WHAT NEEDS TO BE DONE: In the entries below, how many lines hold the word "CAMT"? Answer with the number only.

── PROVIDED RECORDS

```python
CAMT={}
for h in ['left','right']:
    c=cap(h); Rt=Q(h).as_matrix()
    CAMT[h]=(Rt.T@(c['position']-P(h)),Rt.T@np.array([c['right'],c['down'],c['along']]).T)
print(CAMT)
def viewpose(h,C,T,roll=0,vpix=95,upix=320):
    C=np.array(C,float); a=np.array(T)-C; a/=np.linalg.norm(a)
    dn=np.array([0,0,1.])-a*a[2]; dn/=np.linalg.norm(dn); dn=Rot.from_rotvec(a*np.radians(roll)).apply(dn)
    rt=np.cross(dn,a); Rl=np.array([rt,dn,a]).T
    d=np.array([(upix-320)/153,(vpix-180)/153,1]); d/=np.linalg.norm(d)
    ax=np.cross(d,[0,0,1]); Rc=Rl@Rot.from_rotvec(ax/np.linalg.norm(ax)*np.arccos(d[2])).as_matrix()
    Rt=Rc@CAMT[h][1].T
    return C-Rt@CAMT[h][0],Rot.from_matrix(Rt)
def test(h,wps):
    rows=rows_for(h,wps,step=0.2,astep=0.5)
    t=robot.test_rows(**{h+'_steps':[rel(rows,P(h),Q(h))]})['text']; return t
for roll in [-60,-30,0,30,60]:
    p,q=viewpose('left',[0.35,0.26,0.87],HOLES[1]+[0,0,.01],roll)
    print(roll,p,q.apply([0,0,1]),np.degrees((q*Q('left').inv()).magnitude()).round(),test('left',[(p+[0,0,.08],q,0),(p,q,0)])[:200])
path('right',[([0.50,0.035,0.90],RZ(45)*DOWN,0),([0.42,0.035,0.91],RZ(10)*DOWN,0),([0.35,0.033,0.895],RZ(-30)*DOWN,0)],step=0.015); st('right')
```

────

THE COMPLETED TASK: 5